Posted at 10:56 AM by Adam Linker

The policy journal Health Affairs has a great first-hand account from a physician who visited the emergency room when he came down with shingles. The doc, who teaches at Stony Brook University, got caught in a maze of over testing and ran up an unnecessary $9,000 bill.

You should read the entire story when you get a chance, but he concludes:

One thing’s for sure: I’ve lost the smugness and condescension I often felt when listening to others’ stories about being trapped by the system and manipulated into excessively complex and specialized medical situations. Unlike most of my patients, I actually knew what my diagnosis was and what to do about it, but I learned how difficult it is to remain objective when you’re feeling very sick.
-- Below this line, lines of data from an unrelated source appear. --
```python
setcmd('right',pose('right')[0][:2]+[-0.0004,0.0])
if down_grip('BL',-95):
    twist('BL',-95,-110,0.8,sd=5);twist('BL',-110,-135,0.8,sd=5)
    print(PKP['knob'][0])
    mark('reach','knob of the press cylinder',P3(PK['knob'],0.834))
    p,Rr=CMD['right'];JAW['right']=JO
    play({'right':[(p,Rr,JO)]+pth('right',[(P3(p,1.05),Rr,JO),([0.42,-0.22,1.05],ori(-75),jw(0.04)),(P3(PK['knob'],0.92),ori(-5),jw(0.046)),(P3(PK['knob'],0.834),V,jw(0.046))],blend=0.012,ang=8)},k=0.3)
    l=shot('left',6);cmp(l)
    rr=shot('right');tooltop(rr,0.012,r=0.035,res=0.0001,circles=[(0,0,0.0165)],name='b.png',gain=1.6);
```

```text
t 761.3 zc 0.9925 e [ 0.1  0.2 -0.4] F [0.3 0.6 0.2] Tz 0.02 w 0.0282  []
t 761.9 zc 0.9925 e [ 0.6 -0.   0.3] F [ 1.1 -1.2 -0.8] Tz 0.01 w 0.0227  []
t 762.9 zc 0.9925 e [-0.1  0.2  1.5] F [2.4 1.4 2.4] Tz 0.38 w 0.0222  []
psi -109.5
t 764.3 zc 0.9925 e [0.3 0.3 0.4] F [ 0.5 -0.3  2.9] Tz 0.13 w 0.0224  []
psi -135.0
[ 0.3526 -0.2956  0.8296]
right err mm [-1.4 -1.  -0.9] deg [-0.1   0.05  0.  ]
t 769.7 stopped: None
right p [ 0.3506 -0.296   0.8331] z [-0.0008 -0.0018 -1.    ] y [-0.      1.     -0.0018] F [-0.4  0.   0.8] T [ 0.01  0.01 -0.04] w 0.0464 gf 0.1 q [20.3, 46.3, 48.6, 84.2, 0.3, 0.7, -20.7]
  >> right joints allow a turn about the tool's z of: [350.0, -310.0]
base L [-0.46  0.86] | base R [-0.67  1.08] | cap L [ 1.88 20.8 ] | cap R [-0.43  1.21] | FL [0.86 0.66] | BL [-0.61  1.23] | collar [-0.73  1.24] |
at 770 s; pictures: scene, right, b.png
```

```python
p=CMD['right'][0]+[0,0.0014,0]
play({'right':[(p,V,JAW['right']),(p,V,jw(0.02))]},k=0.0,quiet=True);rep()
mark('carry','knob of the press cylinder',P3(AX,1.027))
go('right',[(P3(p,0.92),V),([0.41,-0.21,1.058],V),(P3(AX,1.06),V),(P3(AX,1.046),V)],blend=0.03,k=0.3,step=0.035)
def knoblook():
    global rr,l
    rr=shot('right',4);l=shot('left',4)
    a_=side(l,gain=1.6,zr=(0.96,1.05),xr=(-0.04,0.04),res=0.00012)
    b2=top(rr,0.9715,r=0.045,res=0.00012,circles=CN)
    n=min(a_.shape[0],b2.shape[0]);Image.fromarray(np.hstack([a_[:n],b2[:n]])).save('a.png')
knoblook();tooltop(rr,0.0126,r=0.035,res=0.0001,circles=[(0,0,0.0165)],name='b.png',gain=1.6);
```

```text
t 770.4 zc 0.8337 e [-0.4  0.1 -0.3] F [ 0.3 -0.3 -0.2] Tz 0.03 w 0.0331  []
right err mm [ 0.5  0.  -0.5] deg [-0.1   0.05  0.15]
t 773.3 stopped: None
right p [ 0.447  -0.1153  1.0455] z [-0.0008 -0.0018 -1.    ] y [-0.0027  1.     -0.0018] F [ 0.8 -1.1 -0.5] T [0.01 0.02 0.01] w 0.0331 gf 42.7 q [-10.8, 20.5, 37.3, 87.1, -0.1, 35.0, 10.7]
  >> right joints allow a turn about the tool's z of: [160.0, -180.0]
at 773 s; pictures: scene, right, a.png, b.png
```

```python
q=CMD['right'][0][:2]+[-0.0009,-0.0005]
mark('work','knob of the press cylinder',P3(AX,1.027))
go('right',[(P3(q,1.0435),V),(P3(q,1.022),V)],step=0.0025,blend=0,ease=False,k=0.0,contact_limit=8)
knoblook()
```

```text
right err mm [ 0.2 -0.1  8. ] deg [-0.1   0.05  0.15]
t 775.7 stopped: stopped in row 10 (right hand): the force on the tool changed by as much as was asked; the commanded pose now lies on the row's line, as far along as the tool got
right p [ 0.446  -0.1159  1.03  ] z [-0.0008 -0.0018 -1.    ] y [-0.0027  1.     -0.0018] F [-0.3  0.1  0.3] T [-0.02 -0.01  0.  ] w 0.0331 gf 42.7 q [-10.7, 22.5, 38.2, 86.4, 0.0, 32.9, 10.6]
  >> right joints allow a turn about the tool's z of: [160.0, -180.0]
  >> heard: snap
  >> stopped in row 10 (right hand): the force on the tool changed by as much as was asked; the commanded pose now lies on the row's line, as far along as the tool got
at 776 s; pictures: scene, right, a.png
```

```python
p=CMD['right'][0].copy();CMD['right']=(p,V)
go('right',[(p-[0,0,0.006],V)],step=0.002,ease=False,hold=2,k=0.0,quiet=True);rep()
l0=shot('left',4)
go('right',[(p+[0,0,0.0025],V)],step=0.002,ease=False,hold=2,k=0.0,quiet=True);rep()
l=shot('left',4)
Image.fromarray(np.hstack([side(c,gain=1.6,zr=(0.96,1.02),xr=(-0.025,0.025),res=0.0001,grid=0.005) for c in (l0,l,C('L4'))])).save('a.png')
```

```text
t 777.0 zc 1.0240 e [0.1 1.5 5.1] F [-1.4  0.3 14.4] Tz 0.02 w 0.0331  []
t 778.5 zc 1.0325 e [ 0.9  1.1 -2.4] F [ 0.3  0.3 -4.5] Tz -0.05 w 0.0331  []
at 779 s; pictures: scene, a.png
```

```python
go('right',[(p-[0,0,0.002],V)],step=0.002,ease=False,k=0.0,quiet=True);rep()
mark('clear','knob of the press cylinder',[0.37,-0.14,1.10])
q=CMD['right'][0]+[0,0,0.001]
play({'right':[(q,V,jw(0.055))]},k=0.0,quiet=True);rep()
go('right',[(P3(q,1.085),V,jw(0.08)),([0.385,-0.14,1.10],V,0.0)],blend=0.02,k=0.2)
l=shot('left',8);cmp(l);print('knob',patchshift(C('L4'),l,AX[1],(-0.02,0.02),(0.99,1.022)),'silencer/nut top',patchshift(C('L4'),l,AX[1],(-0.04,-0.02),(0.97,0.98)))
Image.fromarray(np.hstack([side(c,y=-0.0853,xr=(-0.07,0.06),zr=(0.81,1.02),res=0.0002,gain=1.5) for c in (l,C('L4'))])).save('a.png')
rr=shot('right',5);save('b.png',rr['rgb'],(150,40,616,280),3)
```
Maybe I should have been more assertive. Instead, I wound up as a poster boy for excessive medicine. I understand now how all those people could have been so gullible, so easily manipulated by the system. Now that I’m one of them, that is.

The story is important because the physician was not given more and more tests because the emergency room docs and specialists were afraid of getting sued. And given his fear and vulnerability, requiring the patient to pay more out-of-pocket would not have changed the circumstances. When a specialist recommends testing for a brain tumor paying more out-of-pocket is unlikely to deter anyone.

What we need is better coordination of care. Someone rational thinking about the whole patient. And this story is a good example of how fixing health care is much more complicated than the simple talking points offered by conservative critics who push health savings accounts and tort reform.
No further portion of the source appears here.